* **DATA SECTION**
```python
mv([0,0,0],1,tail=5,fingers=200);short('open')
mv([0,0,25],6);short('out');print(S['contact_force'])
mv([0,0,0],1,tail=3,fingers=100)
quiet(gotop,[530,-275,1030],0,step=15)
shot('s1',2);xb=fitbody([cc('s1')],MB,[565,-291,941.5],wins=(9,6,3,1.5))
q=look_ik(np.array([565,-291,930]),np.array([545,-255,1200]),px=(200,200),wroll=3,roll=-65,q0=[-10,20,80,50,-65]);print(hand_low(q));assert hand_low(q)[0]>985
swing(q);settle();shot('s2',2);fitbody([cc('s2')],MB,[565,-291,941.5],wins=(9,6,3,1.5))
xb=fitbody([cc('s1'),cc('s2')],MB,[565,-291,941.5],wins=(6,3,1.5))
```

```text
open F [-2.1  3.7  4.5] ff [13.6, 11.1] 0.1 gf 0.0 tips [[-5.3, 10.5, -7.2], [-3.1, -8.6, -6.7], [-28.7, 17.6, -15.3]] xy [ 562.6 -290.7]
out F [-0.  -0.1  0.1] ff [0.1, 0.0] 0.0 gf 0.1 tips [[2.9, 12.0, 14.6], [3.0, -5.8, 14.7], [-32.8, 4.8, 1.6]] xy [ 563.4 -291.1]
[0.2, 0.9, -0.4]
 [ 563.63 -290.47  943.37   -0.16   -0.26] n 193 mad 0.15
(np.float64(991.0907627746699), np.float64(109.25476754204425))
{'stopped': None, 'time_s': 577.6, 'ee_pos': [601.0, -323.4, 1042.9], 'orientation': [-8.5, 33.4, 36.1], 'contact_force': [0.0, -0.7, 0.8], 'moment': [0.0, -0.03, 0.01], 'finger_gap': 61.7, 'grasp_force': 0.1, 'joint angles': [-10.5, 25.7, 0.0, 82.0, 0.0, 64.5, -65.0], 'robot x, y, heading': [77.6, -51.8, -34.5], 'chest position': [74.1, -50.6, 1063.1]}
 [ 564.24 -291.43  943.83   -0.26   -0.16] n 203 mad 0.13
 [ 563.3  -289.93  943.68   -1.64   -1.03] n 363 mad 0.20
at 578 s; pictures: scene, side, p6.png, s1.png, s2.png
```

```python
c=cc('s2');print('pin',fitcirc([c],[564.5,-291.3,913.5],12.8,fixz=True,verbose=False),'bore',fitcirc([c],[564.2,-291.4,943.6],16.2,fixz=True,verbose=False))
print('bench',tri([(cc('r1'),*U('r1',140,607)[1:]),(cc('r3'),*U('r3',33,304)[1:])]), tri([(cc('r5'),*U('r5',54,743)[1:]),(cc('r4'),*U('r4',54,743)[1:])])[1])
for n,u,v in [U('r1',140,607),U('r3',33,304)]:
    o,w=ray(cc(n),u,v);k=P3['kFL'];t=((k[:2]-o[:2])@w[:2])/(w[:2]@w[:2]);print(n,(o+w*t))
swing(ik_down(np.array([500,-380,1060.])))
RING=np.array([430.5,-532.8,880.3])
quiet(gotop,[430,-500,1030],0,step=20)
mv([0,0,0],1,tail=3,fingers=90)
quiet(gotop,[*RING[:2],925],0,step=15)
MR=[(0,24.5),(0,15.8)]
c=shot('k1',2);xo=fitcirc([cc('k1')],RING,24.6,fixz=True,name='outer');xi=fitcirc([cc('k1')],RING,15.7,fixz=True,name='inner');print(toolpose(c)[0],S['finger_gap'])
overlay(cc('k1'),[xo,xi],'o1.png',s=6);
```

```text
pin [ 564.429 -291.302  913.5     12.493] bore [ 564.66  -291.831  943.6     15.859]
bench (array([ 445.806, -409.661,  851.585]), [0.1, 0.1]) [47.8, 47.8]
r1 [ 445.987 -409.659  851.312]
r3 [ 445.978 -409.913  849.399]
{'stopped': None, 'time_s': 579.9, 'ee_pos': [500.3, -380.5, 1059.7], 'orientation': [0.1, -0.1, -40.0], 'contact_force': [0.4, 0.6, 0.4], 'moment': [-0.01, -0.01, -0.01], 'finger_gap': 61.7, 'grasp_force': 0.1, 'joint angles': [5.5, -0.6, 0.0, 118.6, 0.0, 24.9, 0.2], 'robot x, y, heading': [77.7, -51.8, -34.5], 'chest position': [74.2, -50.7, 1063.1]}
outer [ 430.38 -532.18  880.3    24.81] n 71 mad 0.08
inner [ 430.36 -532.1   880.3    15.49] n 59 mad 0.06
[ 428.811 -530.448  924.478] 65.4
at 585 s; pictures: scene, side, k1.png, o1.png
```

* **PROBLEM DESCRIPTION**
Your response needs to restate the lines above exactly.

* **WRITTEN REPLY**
```python
mv([0,0,0],1,tail=5,fingers=200);short('open')
mv([0,0,25],6);short('out');print(S['contact_force'])
mv([0,0,0],1,tail=3,fingers=100)
quiet(gotop,[530,-275,1030],0,step=15)
shot('s1',2);xb=fitbody([cc('s1')],MB,[565,-291,941.5],wins=(9,6,3,1.5))
q=look_ik(np.array([565,-291,930]),np.array([545,-255,1200]),px=(200,200),wroll=3,roll=-65,q0=[-10,20,80,50,-65]);print(hand_low(q));assert hand_low(q)[0]>985
swing(q);settle();shot('s2',2);fitbody([cc('s2')],MB,[565,-291,941.5],wins=(9,6,3,1.5))
xb=fitbody([cc('s1'),cc('s2')],MB,[565,-291,941.5],wins=(6,3,1.5))
```

```text
open F [-2.1  3.7  4.5] ff [13.6, 11.1] 0.1 gf 0.0 tips [[-5.3, 10.5, -7.2], [-3.1, -8.6, -6.7], [-28.7, 17.6, -15.3]] xy [ 562.6 -290.7]
out F [-0.  -0.1  0.1] ff [0.1, 0.0] 0.0 gf 0.1 tips [[2.9, 12.0, 14.6], [3.0, -5.8, 14.7], [-32.8, 4.8, 1.6]] xy [ 563.4 -291.1]
[0.2, 0.9, -0.4]
 [ 563.63 -290.47  943.37   -0.16   -0.26] n 193 mad 0.15
(np.float64(991.0907627746699), np.float64(109.25476754204425))
{'stopped': None, 'time_s': 577.6, 'ee_pos': [601.0, -323.4, 1042.9], 'orientation': [-8.5, 33.4, 36.1], 'contact_force': [0.0, -0.7, 0.8], 'moment': [0.0, -0.03, 0.01], 'finger_gap': 61.7, 'grasp_force': 0.1, 'joint angles': [-10.5, 25.7, 0.0, 82.0, 0.0, 64.5, -65.0], 'robot x, y, heading': [77.6, -51.8, -34.5], 'chest position': [74.1, -50.6, 1063.1]}
 [ 564.24 -291.43  943.83   -0.26   -0.16] n 203 mad 0.13
 [ 563.3  -289.93  943.68   -1.64   -1.03] n 363 mad 0.20
at 578 s; pictures: scene, side, p6.png, s1.png, s2.png
```

```python
c=cc('s2');print('pin',fitcirc([c],[564.5,-291.3,913.5],12.8,fixz=True,verbose=False),'bore',fitcirc([c],[564.2,-291.4,943.6],16.2,fixz=True,verbose=False))
print('bench',tri([(cc('r1'),*U('r1',140,607)[1:]),(cc('r3'),*U('r3',33,304)[1:])]), tri([(cc('r5'),*U('r5',54,743)[1:]),(cc('r4'),*U('r4',54,743)[1:])])[1])
for n,u,v in [U('r1',140,607),U('r3',33,304)]:
    o,w=ray(cc(n),u,v);k=P3['kFL'];t=((k[:2]-o[:2])@w[:2])/(w[:2]@w[:2]);print(n,(o+w*t))
swing(ik_down(np.array([500,-380,1060.])))
RING=np.array([430.5,-532.8,880.3])
quiet(gotop,[430,-500,1030],0,step=20)
mv([0,0,0],1,tail=3,fingers=90)
quiet(gotop,[*RING[:2],925],0,step=15)
MR=[(0,24.5),(0,15.8)]
c=shot('k1',2);xo=fitcirc([cc('k1')],RING,24.6,fixz=True,name='outer');xi=fitcirc([cc('k1')],RING,15.7,fixz=True,name='inner');print(toolpose(c)[0],S['finger_gap'])
overlay(cc('k1'),[xo,xi],'o1.png',s=6);
```

```text
pin [ 564.429 -291.302  913.5     12.493] bore [ 564.66  -291.831  943.6     15.859]
bench (array([ 445.806, -409.661,  851.585]), [0.1, 0.1]) [47.8, 47.8]
r1 [ 445.987 -409.659  851.312]
r3 [ 445.978 -409.913  849.399]
{'stopped': None, 'time_s': 579.9, 'ee_pos': [500.3, -380.5, 1059.7], 'orientation': [0.1, -0.1, -40.0], 'contact_force': [0.4, 0.6, 0.4], 'moment': [-0.01, -0.01, -0.01], 'finger_gap': 61.7, 'grasp_force': 0.1, 'joint angles': [5.5, -0.6, 0.0, 118.6, 0.0, 24.9, 0.2], 'robot x, y, heading': [77.7, -51.8, -34.5], 'chest position': [74.2, -50.7, 1063.1]}
outer [ 430.38 -532.18  880.3    24.81] n 71 mad 0.08
inner [ 430.36 -532.1   880.3    15.49] n 59 mad 0.06
[ 428.811 -530.448  924.478] 65.4
at 585 s; pictures: scene, side, k1.png, o1.png
```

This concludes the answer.